The question:
Determine $N$ where $0$ $\leq$ $n$ $\leq$ $16$ such that $710^{447}$$\equiv$ $n$ $($ mod $17$ $)$
My attempt
$710^{1}$ $\equiv$ $710$ (mod $17$) $\equiv$ $13$
$710^{2}$ $\equiv$ $13^{2}$ $\equiv$ $169$ (mod $17$) $\equiv$ $16$
$710^{3}$ $\equiv$ $16*13$ $\equiv$ $208$ (mod $17$) $\equiv$ $4$
$710^{4}$ $\equiv$ $16^{2}$ $\equiv$ $256$ (mod $17$) $\equiv$ $1$
$710^{5}$ $\equiv$ $16^{2}*13$ $\equiv$ $3328$ (mod $17$) $\equiv$ $13$
$710^{6}$ $\equiv$ $4^{2}$ $\equiv$ $16$ (mod $17$) $\equiv$ $16$
$710^{7}$ $\equiv$ $16*4*13$ $\equiv$ $832$ (mod $17$) $\equiv$ $16$
It follows,
$$710^{3(149)}\equiv4^{148+1}\equiv4^{148}*4^{1}\equiv4^{2(74)} *4^{1}$$ $$4^{2(74)}*4^{1}\equiv4^{8}*4^{5(7)}*4^{5(7)}*4^{5(7)}*4^{5(7)}*4^{1}$$
$$65536 (mod 17) \equiv 1$$
So,
$$4^{8}*4^{5(7)}*4^{5(7)}*4^{5(7)}*4^{5(7)}\equiv4^{140}$$
And,
$$4^{140}\equiv4^{4*5*7}$$
Since $$4^{4}=256$$
We obtain $$256 (mod 17) \equiv 1$$
and, $$1^{5*7}=1$$
Thus, $N$=$1$
Do you know Fermats Little theorem that states if $p$ is prime (as $17$ is) and $a\not \equiv 0 \mod p$ then $a^{p-1} \equiv 1 \mod p$.
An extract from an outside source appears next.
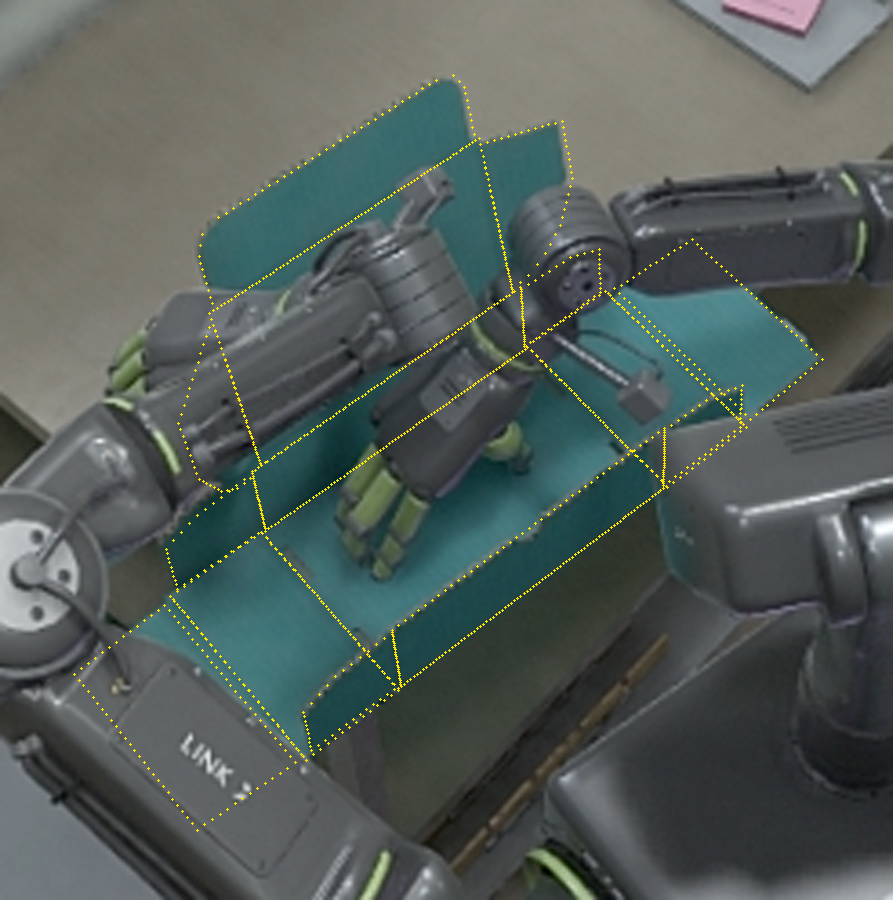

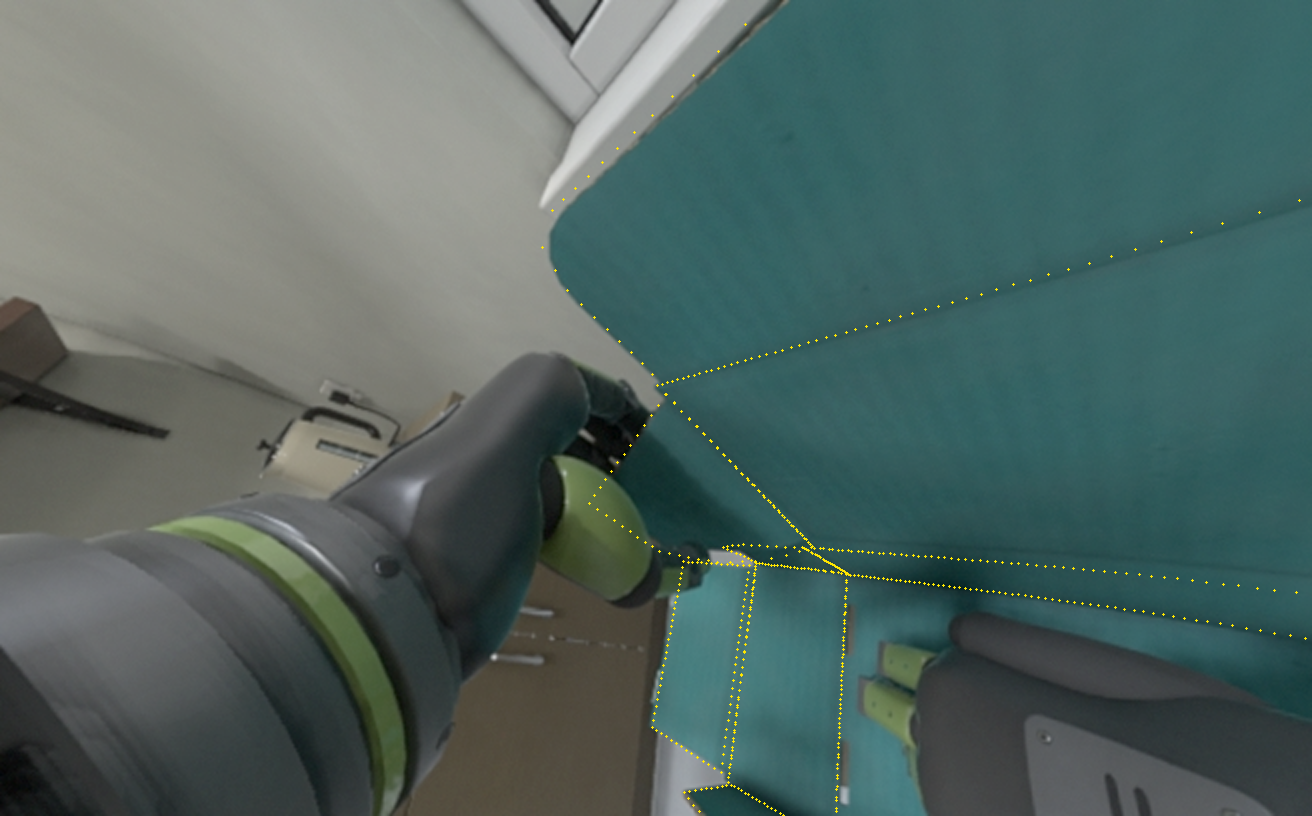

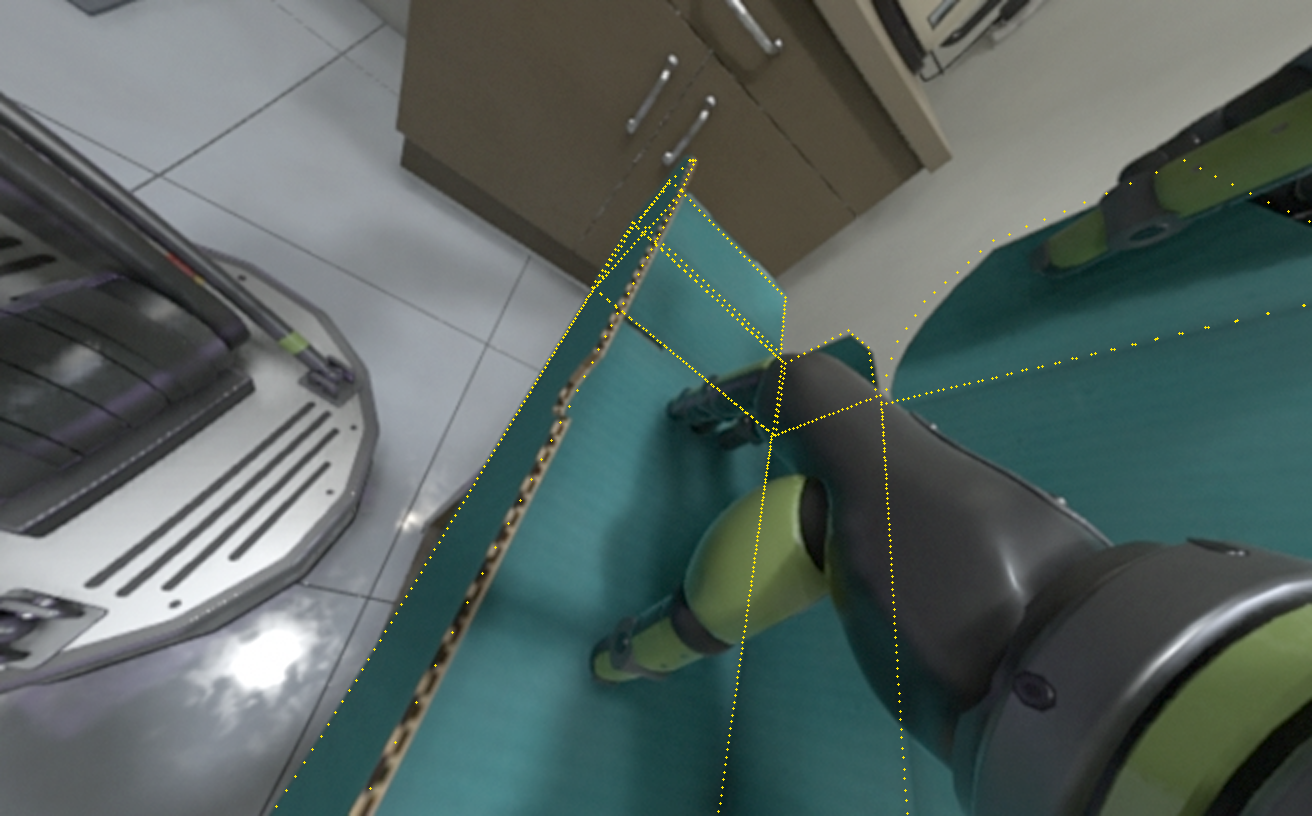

So $710^{447}= 710^{16k + m} \equiv 710^{16k}710^m \equiv 710^m \mod 17$.
If not:
$710 = 41*17 + 13 \equiv 13\equiv -4 \mod 17$. ($4$ is a much nicer number than $13$).
$710^2 \equiv (-4)^2 = 16 \equiv -1 \mod 17$. ($1$ is as nice as you can get.)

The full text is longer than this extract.